Friday, January 31, 2014

Mourning in foster care

Mourning in foster care is everywhere. Children are ripped from their homes, and have to mourn that. Their parents have to mourn what could have been, and deal with their choices.
Foster parents have to mourn with the children, and when they leave- there is a special kind of mourning that isn't talked about much.

I read all sorts of blogs, and I have lots of Mom friends. Something that I have come across is the lack of compassion when a Mother loses her child to miscarriage. It's a quiet loss. It's a significant loss. And it's something that has been Taboo. Many women feel lost. Their friends and family don't know how to respond, and sometimes end up saying the wrong thing. And I have read all of these blogs, and taken all of it to heart. I never want to seem insensitive to another Mommy who is grieving.

And today I sit here, mourning my own loss. I lost two amazing kids. They were twins. They took my heart and shook it up. We were on the path to adoption. And now they are no longer in my home.

They have not died. They are in other homes. They had to leave my home because of their own choices, and I had to make that decision to protect my family.

But for 6 months (4 for one of the twins, who left before his sister) I considered them MY CHILDREN. I made plans for them. We painted their rooms. We planned for vacations for next year. I purchased a new car based on what their wants and needs were, not just my younger children.

And November, when R left- I was broken. It was the worst month of my life. Not only because of that, but because of the pain she inflicted (we were investigated due to allegations she had made) and then because of the passing of my Mother in Law.

And because of all the pain she caused me and my family, no one wants to talk about how much I miss her. No one wants to talk about the mourning I am going through. I am still a Mom. I have 3 amazing kids. I go through with my day, and admittedly it's a lot easier without her here.

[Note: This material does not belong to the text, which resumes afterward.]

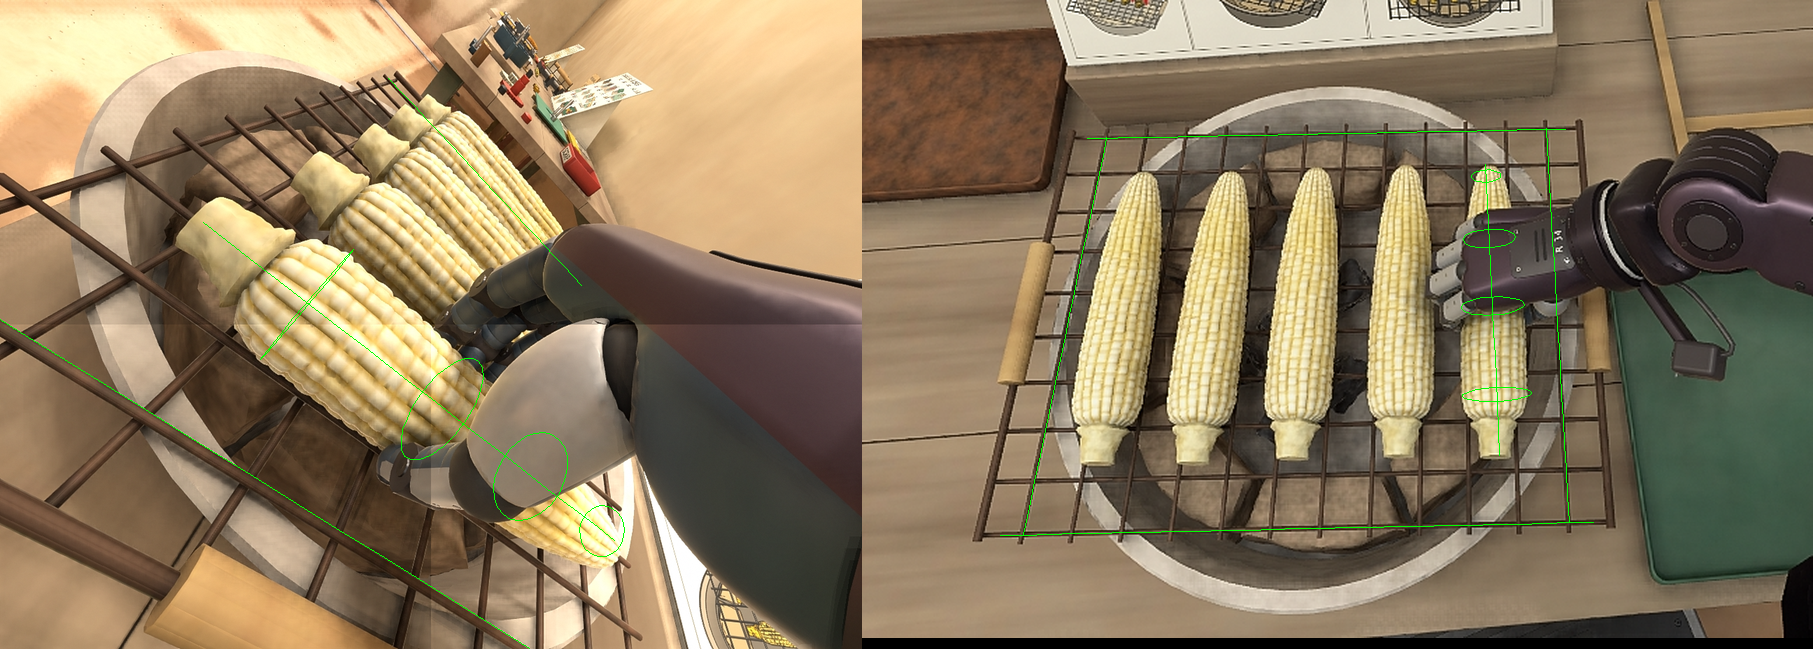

But SHE WAS MY KID. I loved her (and still do) with ALL OF MY HEART. When she left my home she took a piece of my heart with her. I worry about her daily. I have chosen to distance myself and limit contact for a variety of reasons, but I think daily of something I want to tell her, or show her. Something that might make her laugh, or reminds me of our time together.

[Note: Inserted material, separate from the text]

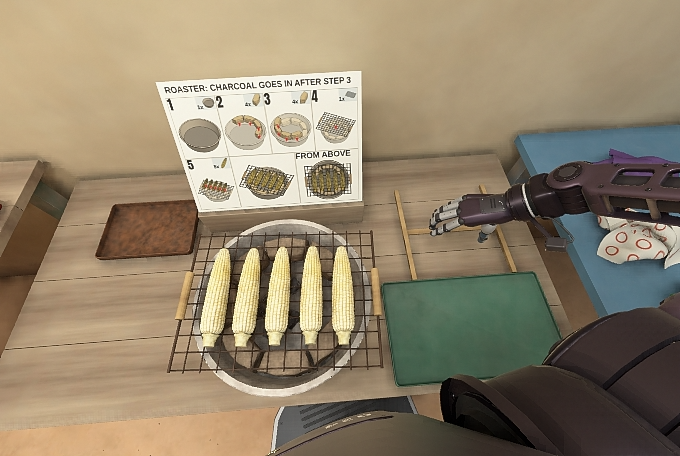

I know that she is 12, and she made some VERY serious allegations. I know that she could not stay in my home, and I don't regret the choices we made. But I MISS HER. I miss being her Mom. I miss embarrassing her and watching her be a cheerleader. I miss cheering her on and trying to prove to her that SHE IS WORTH IT.

And no matter how much people remind me that this is for the best, I still feel like a part of me is missing.
Please stop pretending like this is no big deal. Stop pretending like I should just expect it because "I knew what I was getting into." I love a child. I was her parent. I am not anymore. That hurts. Just let me deal with it. Stop ignoring it. Stop pretending like she was never here. She was here. She was a part of this family. She is a part of me, and always will be.